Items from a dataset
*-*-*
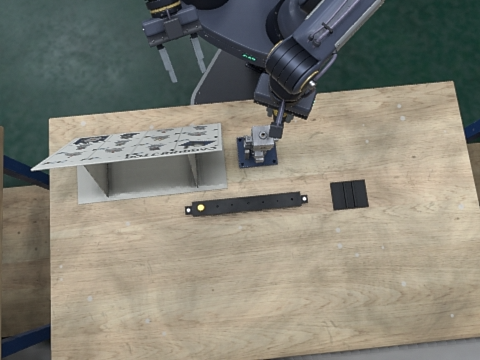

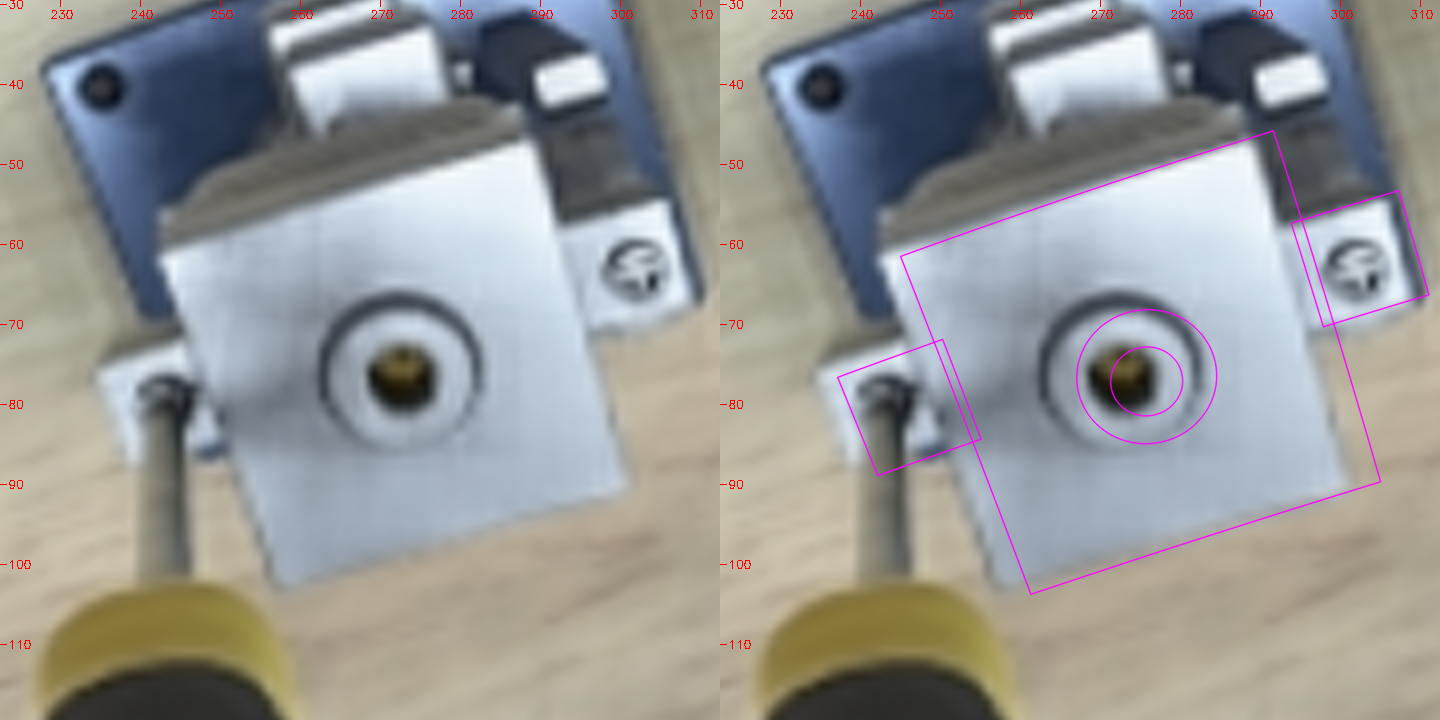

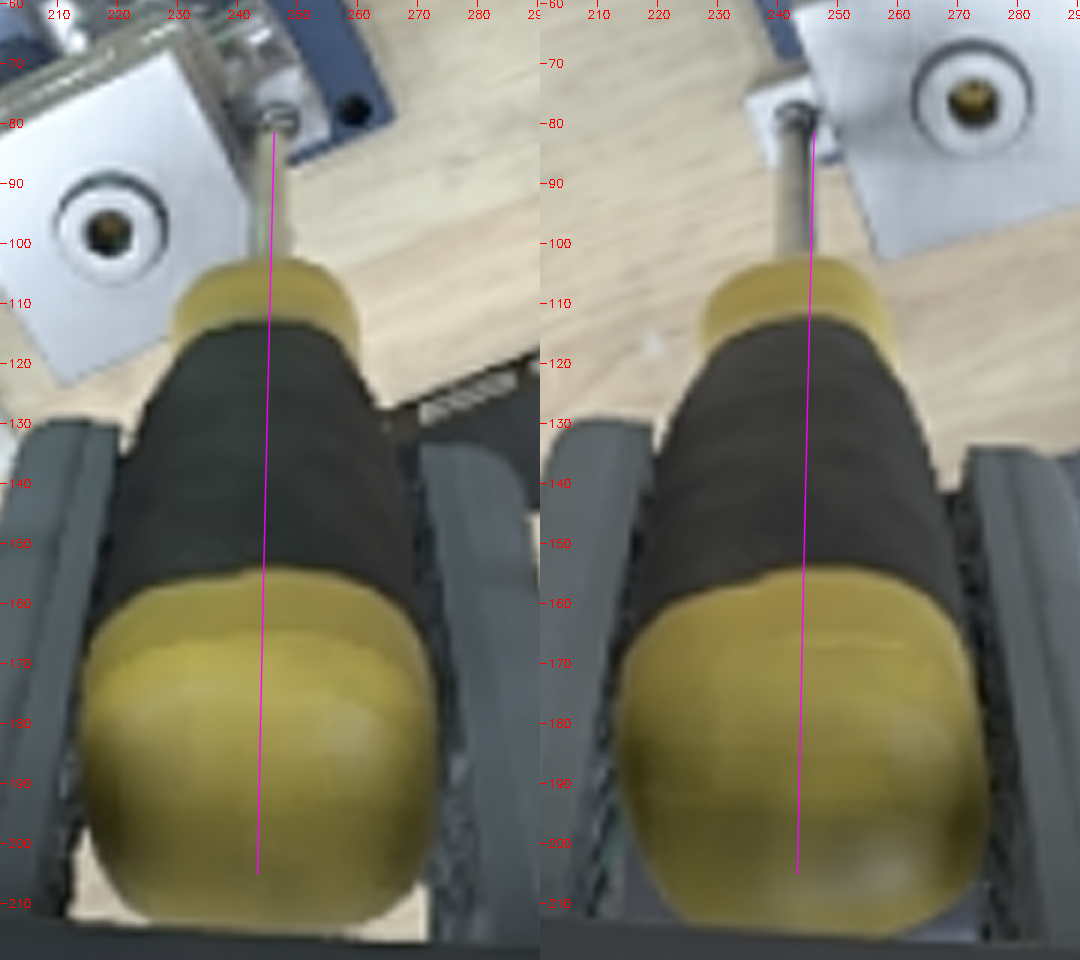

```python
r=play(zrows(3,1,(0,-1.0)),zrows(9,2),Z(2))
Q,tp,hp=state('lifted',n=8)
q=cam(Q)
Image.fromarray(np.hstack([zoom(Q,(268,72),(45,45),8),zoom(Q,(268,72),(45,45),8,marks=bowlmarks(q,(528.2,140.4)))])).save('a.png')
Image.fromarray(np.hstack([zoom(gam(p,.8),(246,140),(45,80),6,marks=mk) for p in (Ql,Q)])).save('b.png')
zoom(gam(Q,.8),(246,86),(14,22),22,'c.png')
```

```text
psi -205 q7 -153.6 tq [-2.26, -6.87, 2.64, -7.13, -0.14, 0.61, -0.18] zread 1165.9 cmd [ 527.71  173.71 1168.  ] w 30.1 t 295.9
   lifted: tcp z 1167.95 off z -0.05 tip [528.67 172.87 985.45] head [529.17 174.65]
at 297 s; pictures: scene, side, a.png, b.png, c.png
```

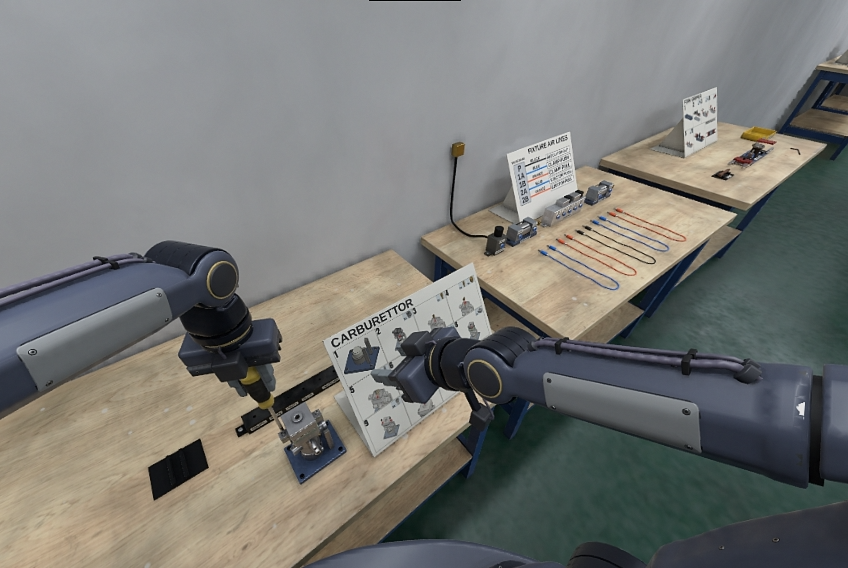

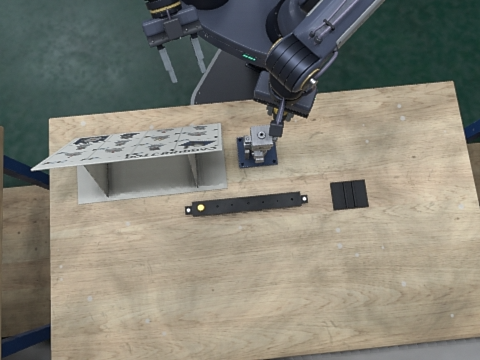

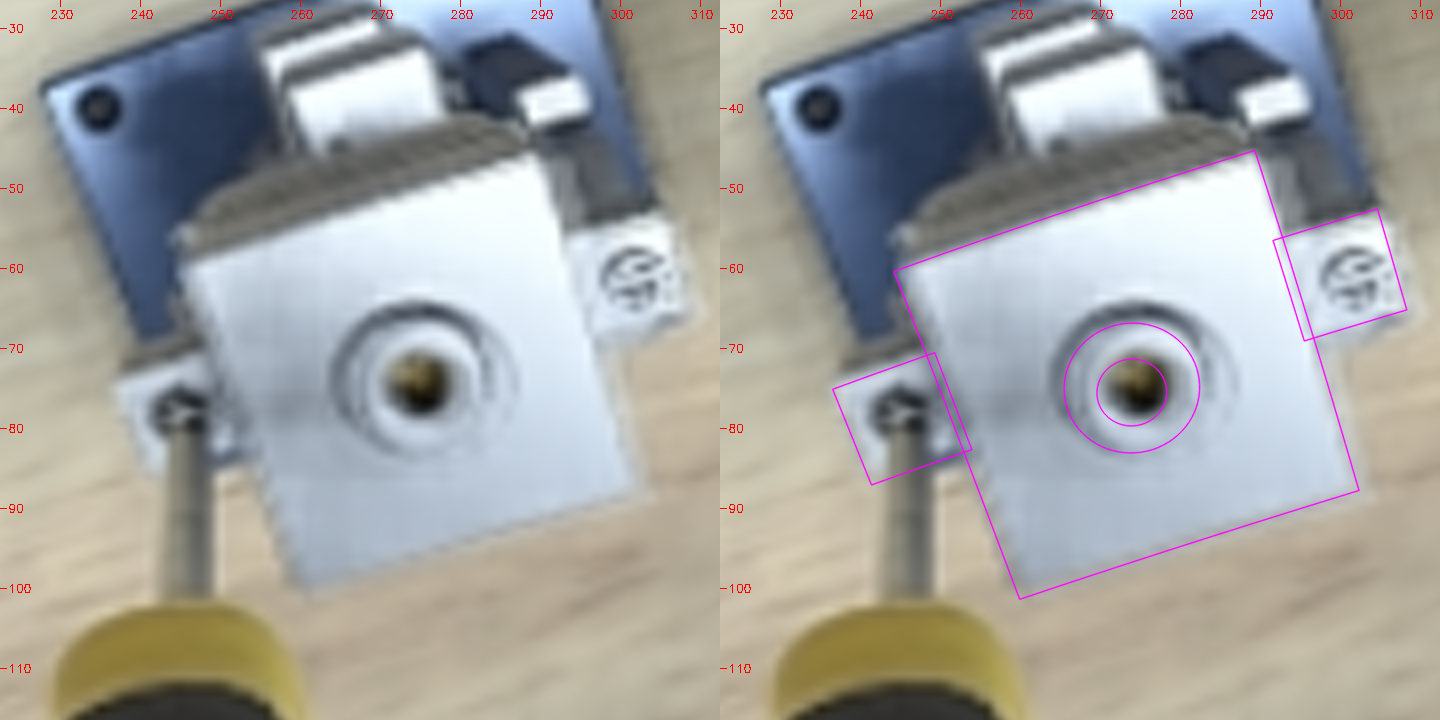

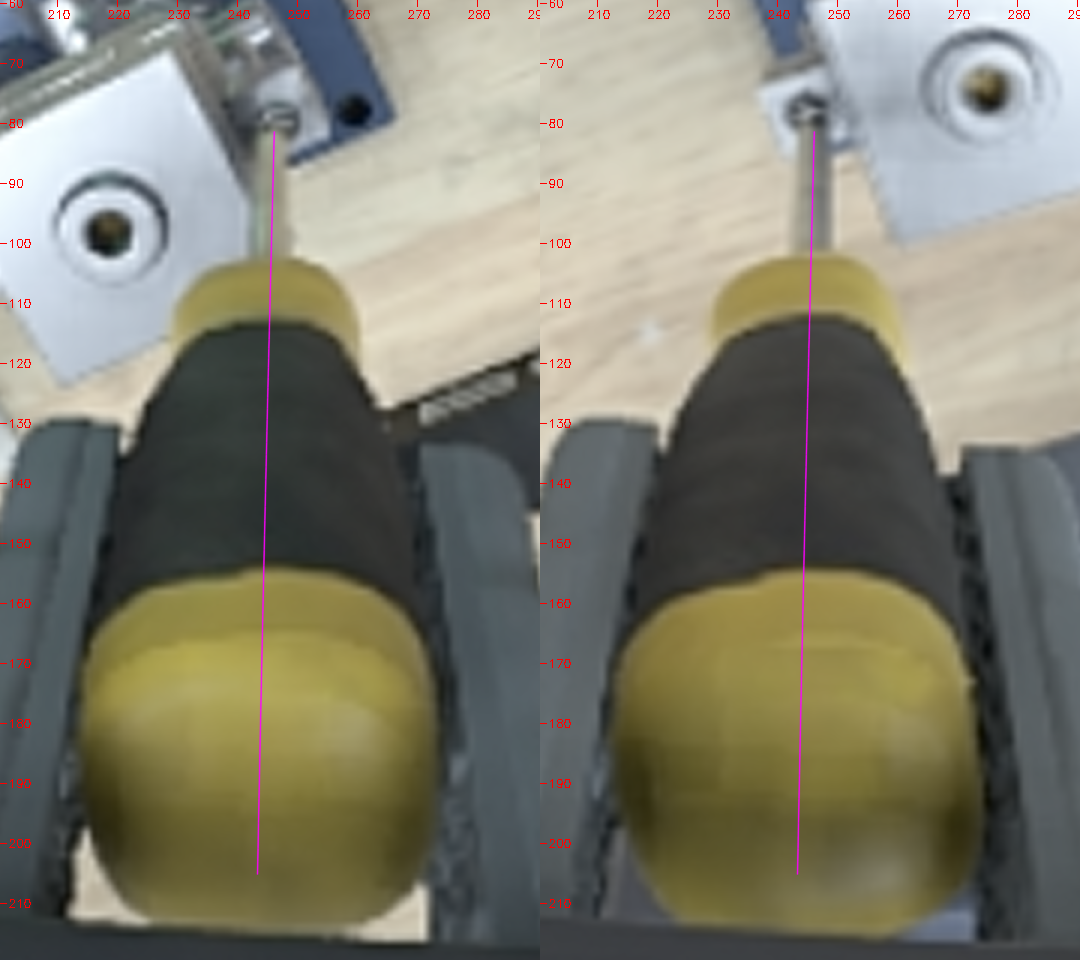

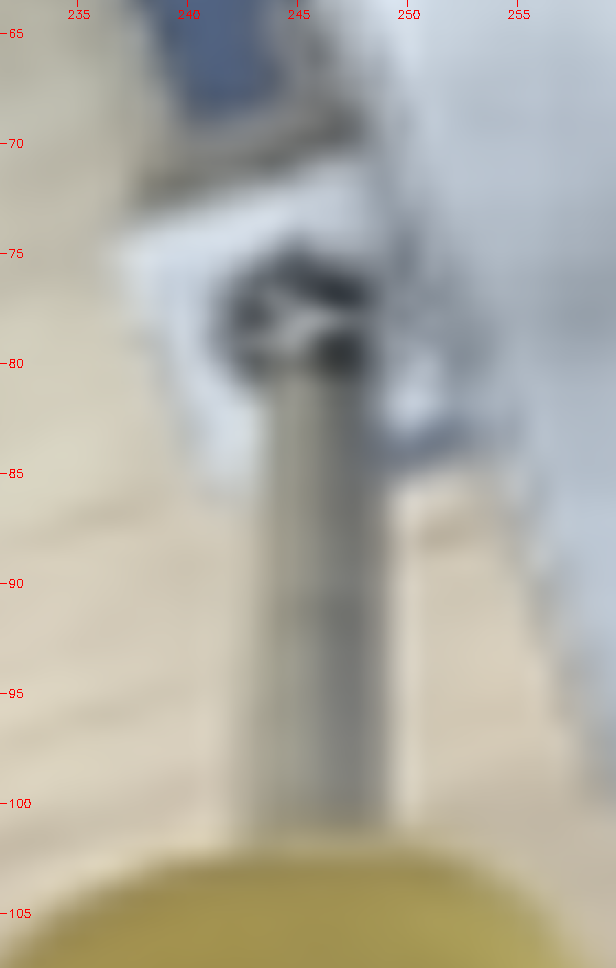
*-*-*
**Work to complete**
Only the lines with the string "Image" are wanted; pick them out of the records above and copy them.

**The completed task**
Image.fromarray(np.hstack([zoom(Q,(268,72),(45,45),8),zoom(Q,(268,72),(45,45),8,marks=bowlmarks(q,(528.2,140.4)))])).save('a.png')
Image.fromarray(np.hstack([zoom(gam(p,.8),(246,140),(45,80),6,marks=mk) for p in (Ql,Q)])).save('b.png')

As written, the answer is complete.